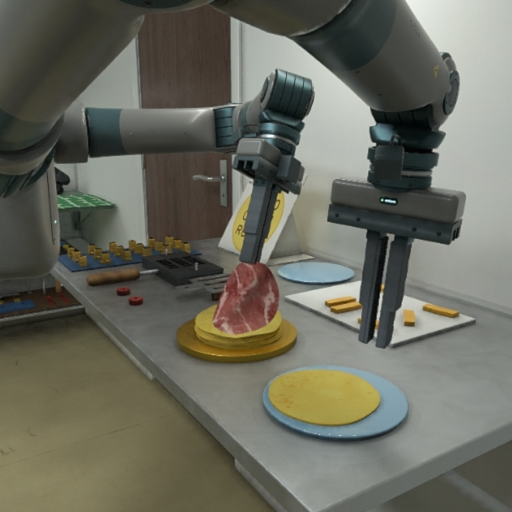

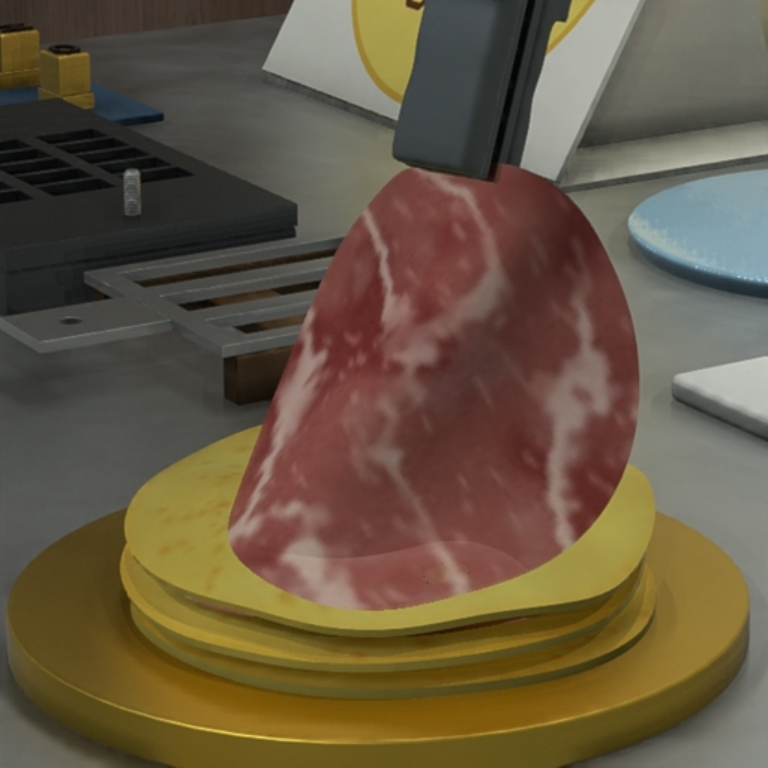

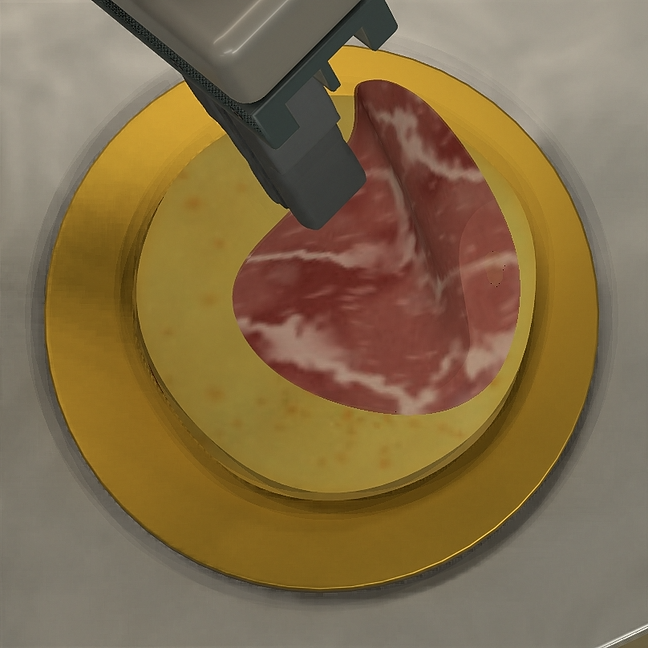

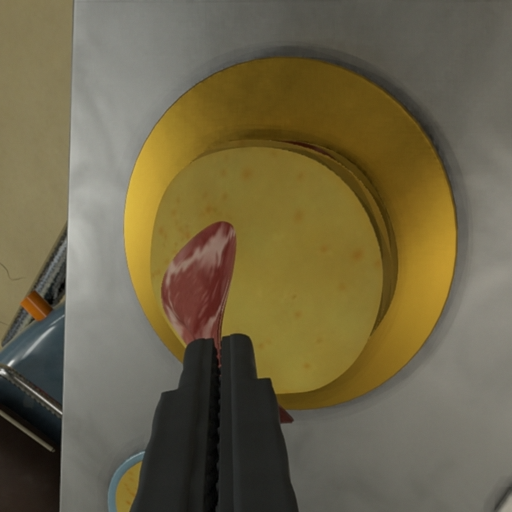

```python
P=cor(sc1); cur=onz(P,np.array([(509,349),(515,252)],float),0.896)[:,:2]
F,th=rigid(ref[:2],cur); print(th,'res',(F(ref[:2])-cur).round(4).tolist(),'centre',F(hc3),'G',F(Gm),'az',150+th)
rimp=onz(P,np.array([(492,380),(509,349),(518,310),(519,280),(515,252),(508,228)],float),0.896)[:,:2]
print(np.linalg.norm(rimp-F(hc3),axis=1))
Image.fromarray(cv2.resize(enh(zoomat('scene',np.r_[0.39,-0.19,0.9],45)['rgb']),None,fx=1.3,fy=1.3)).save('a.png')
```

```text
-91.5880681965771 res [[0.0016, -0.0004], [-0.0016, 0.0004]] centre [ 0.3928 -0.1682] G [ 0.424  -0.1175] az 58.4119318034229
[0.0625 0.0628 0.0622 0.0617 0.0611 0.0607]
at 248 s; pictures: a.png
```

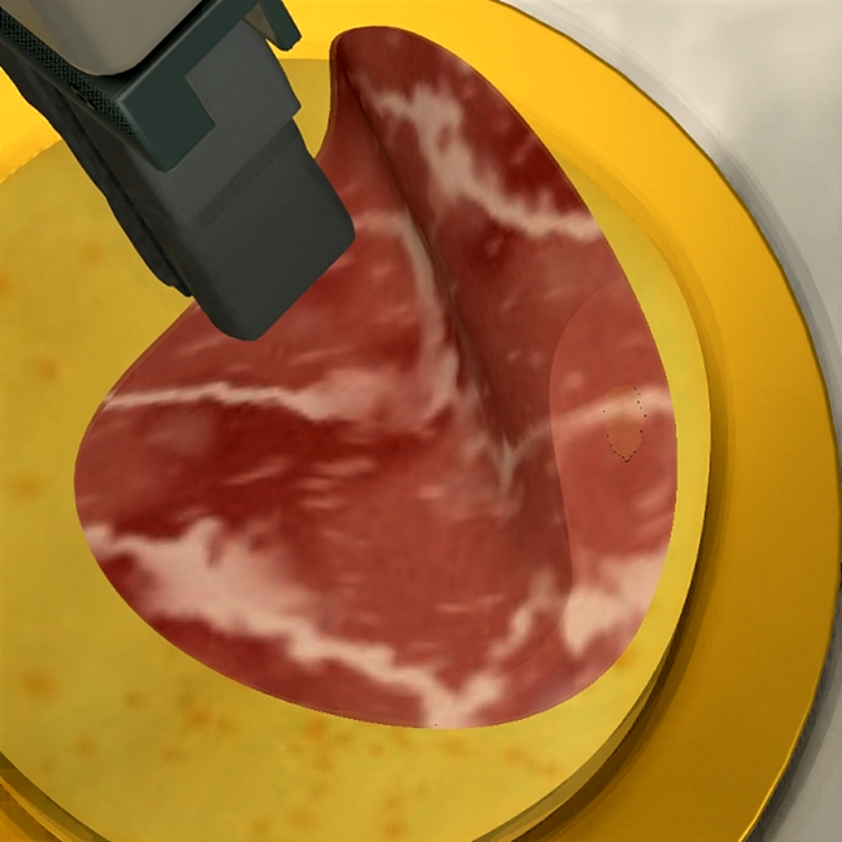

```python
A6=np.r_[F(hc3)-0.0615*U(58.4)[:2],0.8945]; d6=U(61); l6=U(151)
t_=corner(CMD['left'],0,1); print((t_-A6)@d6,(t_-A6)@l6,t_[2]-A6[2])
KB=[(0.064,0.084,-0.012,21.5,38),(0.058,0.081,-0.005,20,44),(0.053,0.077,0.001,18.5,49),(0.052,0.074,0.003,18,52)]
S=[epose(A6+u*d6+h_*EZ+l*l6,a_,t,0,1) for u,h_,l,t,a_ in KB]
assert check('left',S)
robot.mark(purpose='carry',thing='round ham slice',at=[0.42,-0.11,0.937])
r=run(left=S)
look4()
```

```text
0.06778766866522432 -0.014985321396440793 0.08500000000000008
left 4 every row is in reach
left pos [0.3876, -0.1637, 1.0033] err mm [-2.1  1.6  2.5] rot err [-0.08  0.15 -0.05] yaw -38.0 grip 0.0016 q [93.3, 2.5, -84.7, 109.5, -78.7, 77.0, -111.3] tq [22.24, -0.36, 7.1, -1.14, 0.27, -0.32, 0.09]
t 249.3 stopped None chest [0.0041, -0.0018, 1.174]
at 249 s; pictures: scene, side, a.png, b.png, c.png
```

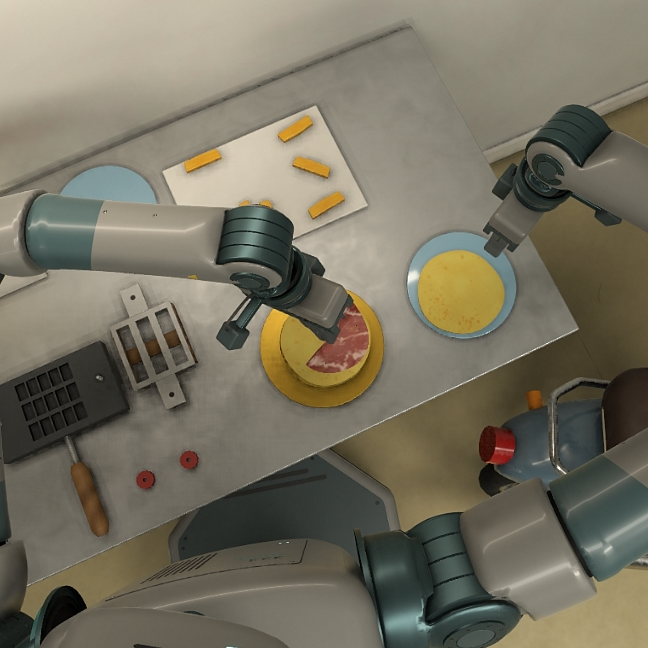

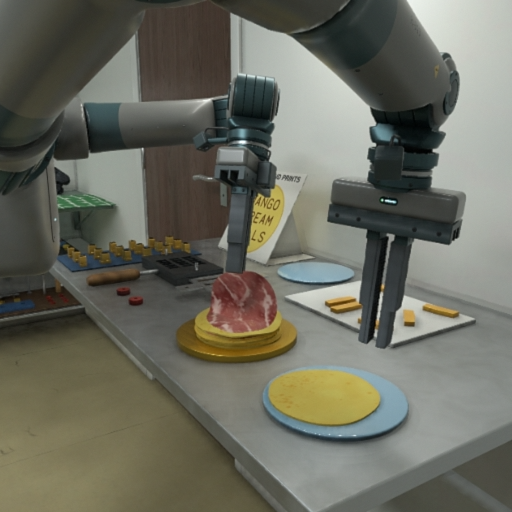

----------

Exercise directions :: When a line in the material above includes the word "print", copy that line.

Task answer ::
F,th=rigid(ref[:2],cur); print(th,'res',(F(ref[:2])-cur).round(4).tolist(),'centre',F(hc3),'G',F(Gm),'az',150+th)
print(np.linalg.norm(rimp-F(hc3),axis=1))
t_=corner(CMD['left'],0,1); print((t_-A6)@d6,(t_-A6)@l6,t_[2]-A6[2])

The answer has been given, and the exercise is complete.